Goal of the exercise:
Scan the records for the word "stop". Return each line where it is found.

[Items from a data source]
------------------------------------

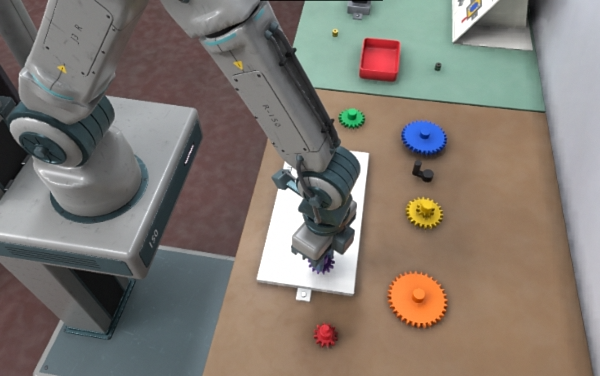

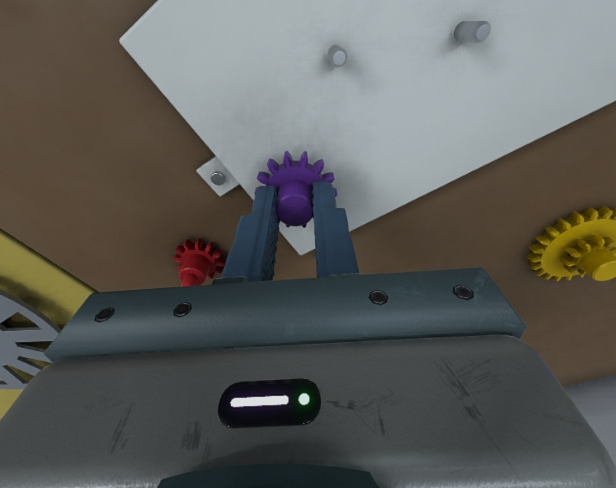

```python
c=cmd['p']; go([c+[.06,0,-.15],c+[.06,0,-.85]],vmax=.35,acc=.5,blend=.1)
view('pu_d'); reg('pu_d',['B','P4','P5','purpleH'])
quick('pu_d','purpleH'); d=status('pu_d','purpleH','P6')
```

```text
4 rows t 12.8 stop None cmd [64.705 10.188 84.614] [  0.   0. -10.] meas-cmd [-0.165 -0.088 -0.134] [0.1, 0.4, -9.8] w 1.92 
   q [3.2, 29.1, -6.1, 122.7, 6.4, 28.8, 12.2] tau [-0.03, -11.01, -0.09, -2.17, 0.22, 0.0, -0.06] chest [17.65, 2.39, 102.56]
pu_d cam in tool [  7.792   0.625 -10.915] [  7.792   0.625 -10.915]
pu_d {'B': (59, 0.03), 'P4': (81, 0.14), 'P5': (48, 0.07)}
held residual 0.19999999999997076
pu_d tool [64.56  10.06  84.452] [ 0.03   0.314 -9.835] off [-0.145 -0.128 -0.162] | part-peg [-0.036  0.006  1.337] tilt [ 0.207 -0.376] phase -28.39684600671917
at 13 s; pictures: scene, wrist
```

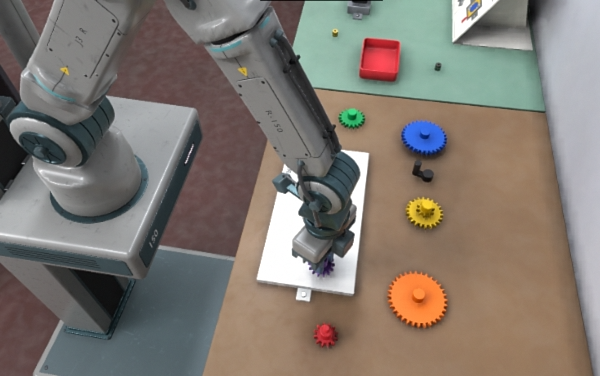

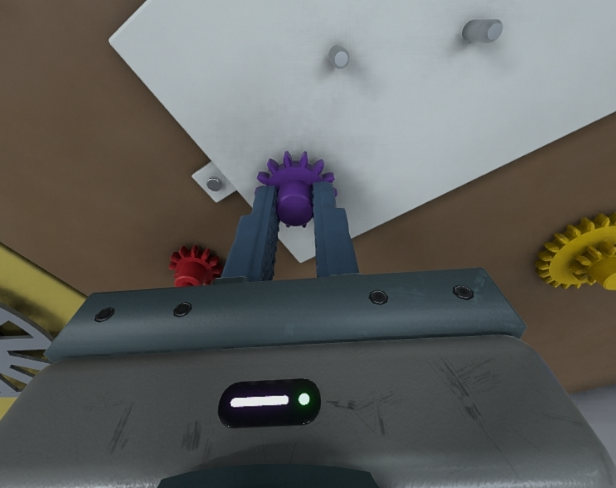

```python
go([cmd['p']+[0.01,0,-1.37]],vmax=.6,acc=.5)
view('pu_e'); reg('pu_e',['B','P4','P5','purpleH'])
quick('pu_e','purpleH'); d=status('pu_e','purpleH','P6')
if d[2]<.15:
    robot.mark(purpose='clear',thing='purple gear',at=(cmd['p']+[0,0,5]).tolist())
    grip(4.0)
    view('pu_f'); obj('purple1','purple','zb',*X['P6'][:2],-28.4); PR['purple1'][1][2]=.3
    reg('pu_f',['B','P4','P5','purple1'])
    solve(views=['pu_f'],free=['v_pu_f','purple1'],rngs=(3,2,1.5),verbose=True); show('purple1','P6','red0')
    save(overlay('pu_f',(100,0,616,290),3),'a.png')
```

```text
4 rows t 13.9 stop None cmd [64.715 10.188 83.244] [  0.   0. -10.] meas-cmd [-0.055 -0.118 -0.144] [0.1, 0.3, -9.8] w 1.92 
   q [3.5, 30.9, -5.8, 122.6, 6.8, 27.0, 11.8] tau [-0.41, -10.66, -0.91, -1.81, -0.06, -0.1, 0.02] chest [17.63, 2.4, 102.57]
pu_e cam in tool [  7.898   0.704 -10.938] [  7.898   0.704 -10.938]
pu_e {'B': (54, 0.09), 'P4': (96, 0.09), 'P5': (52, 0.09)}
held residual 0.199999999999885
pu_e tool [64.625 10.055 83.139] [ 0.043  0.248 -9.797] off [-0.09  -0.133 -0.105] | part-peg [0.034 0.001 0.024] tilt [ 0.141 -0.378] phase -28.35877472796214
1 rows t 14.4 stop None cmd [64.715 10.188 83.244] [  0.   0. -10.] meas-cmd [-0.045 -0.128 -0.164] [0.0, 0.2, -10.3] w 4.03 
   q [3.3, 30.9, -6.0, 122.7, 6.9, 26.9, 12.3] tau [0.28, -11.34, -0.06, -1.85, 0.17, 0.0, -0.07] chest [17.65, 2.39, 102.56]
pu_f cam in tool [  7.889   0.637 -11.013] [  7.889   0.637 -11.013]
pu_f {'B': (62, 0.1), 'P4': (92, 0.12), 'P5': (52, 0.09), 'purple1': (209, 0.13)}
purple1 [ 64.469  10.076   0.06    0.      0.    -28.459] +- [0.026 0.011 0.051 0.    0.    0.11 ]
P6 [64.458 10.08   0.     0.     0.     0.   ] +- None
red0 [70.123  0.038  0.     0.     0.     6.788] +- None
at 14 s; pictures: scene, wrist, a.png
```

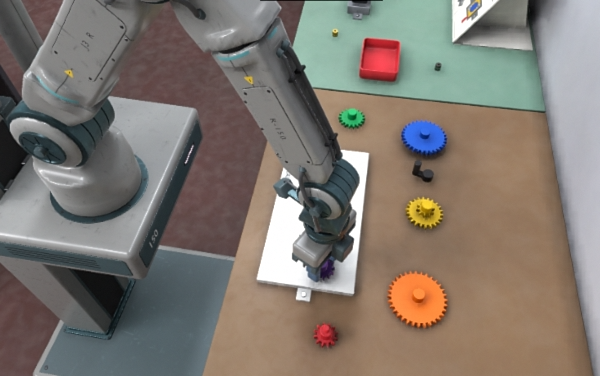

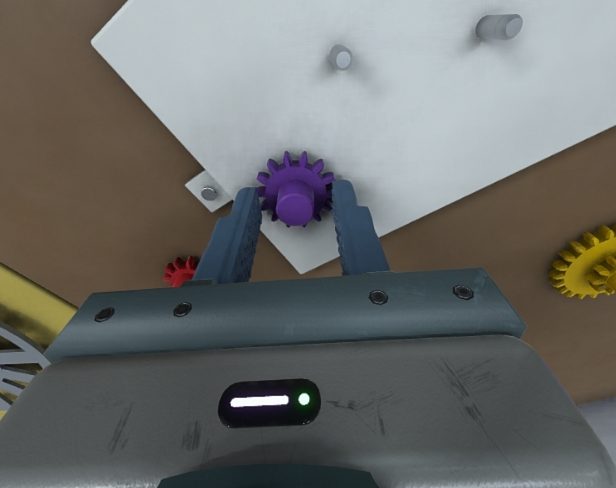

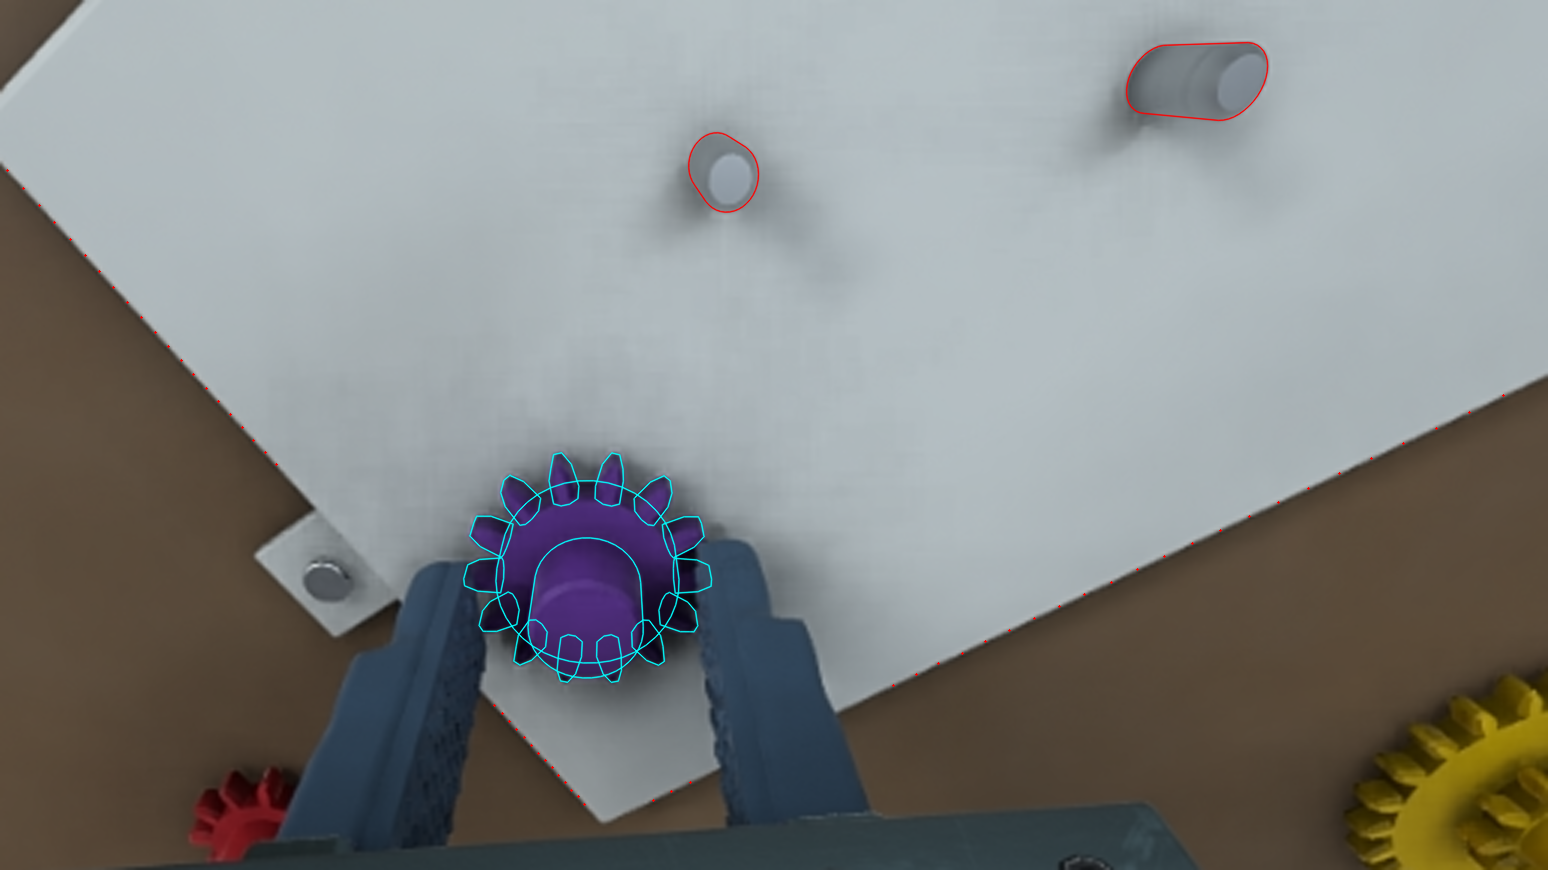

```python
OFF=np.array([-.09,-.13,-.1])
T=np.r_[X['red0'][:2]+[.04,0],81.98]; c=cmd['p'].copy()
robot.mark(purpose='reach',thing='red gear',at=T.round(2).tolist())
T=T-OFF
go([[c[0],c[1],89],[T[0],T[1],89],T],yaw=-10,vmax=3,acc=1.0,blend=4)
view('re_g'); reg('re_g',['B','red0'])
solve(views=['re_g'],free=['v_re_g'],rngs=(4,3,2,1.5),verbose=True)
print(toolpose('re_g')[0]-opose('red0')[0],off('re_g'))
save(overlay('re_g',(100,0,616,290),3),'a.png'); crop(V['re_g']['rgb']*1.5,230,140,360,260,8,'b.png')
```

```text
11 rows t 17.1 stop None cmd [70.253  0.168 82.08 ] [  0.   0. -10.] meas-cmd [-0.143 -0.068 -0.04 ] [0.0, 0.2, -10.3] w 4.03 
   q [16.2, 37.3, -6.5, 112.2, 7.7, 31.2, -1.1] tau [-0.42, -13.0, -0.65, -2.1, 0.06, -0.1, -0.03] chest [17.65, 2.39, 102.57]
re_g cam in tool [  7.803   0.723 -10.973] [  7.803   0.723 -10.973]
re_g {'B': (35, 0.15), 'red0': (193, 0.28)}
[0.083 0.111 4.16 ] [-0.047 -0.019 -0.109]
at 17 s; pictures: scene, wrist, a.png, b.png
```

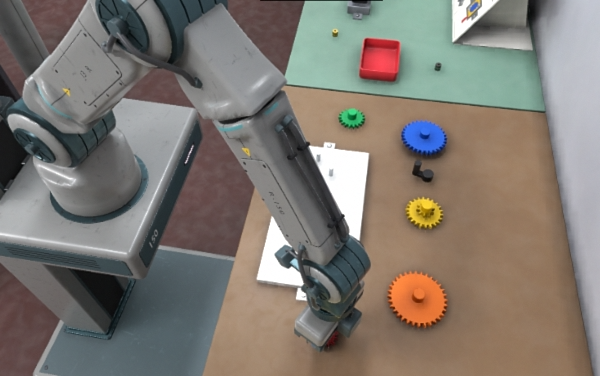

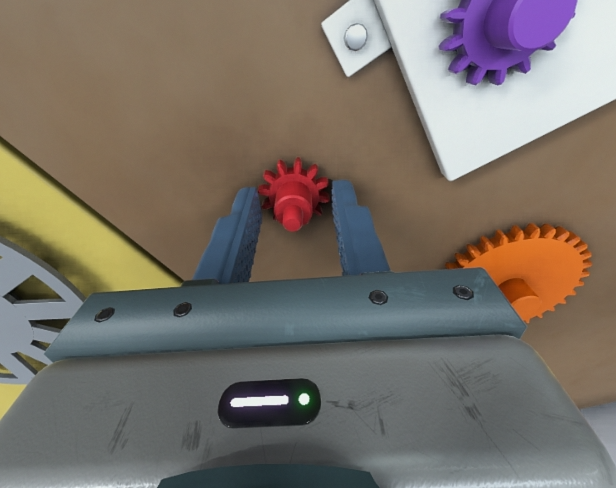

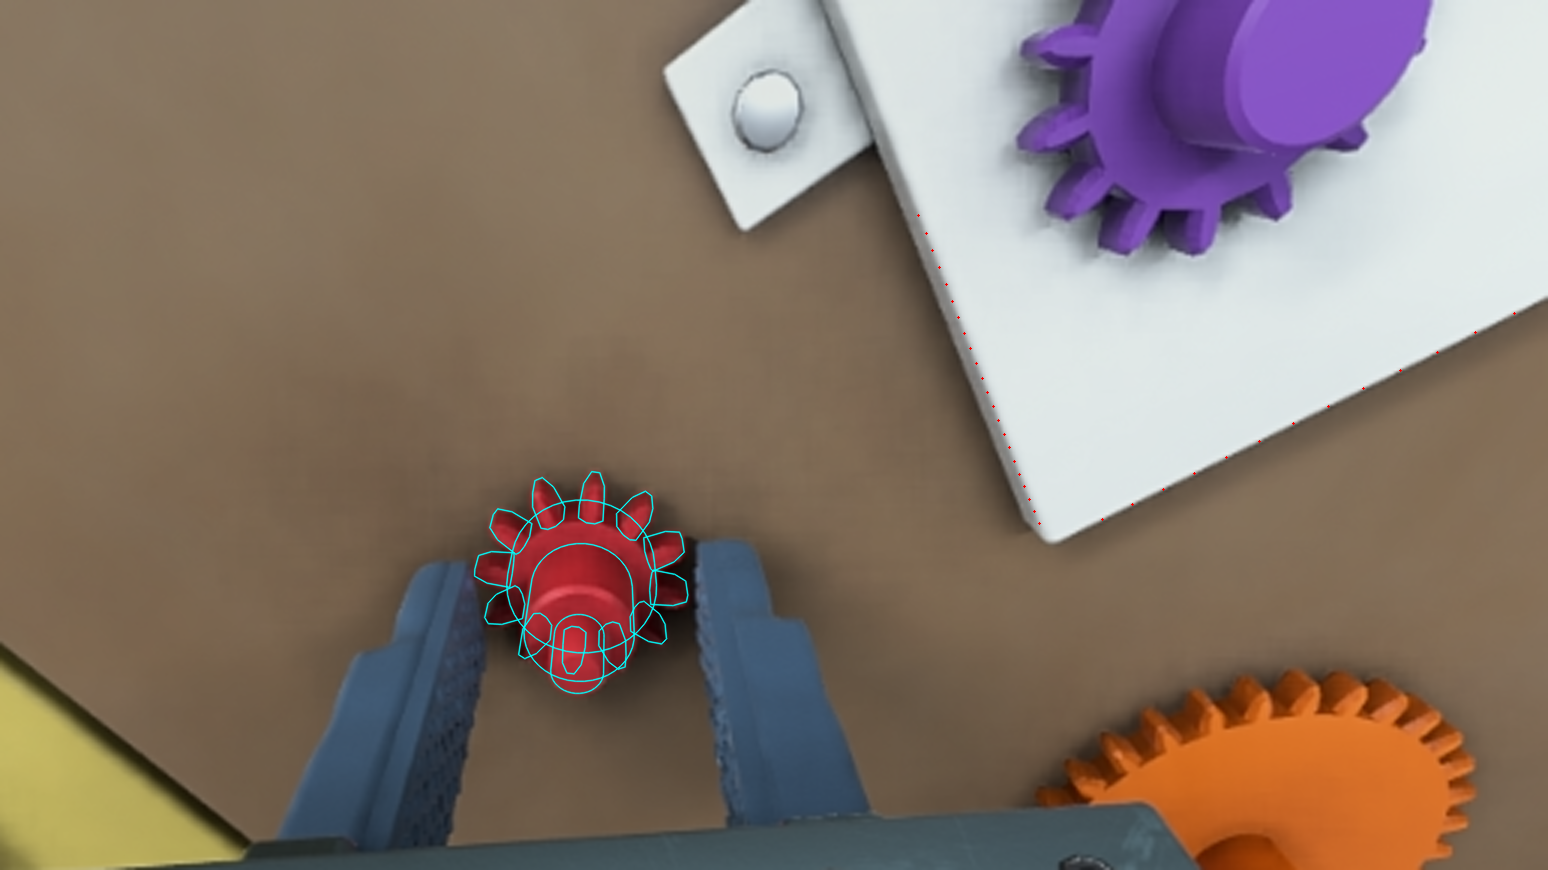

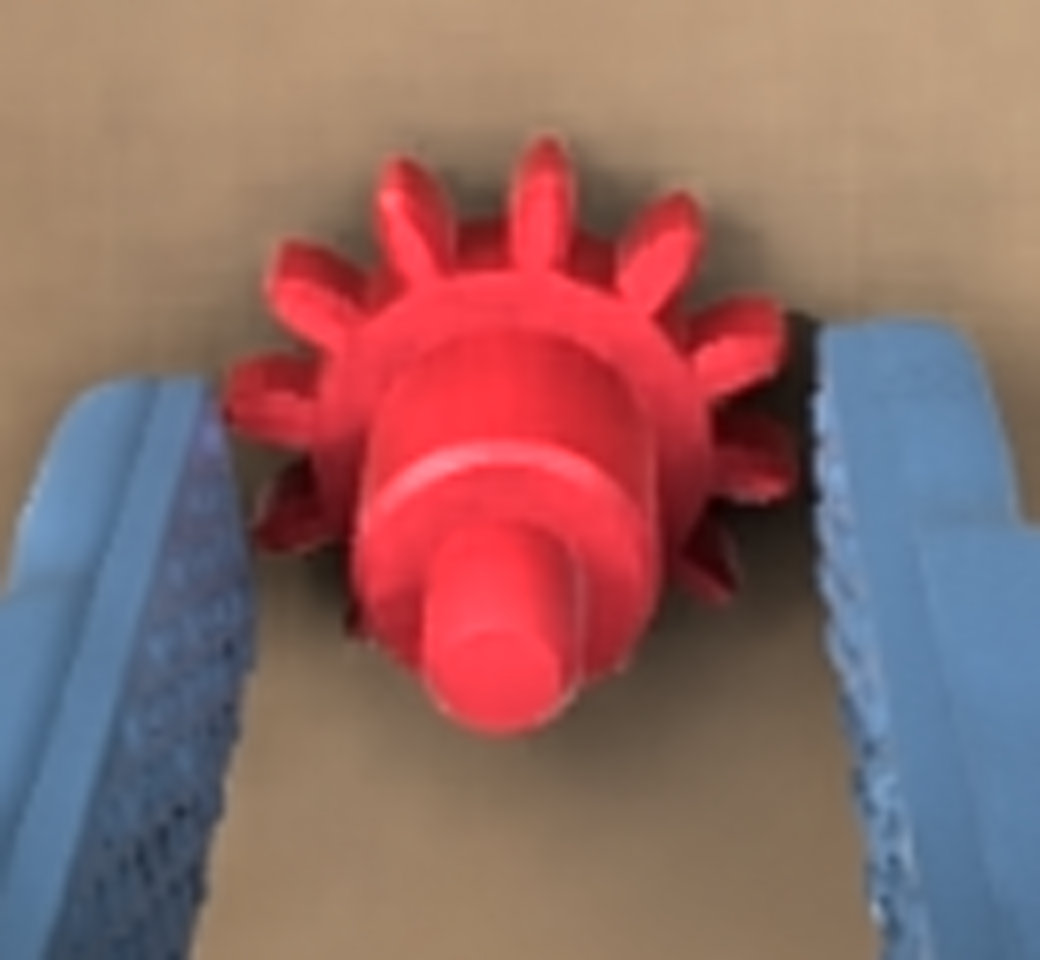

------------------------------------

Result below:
4 rows t 12.8 stop None cmd [64.705 10.188 84.614] [  0.   0. -10.] meas-cmd [-0.165 -0.088 -0.134] [0.1, 0.4, -9.8] w 1.92 
4 rows t 13.9 stop None cmd [64.715 10.188 83.244] [  0.   0. -10.] meas-cmd [-0.055 -0.118 -0.144] [0.1, 0.3, -9.8] w 1.92 
1 rows t 14.4 stop None cmd [64.715 10.188 83.244] [  0.   0. -10.] meas-cmd [-0.045 -0.128 -0.164] [0.0, 0.2, -10.3] w 4.03 
11 rows t 17.1 stop None cmd [70.253  0.168 82.08 ] [  0.   0. -10.] meas-cmd [-0.143 -0.068 -0.04 ] [0.0, 0.2, -10.3] w 4.03 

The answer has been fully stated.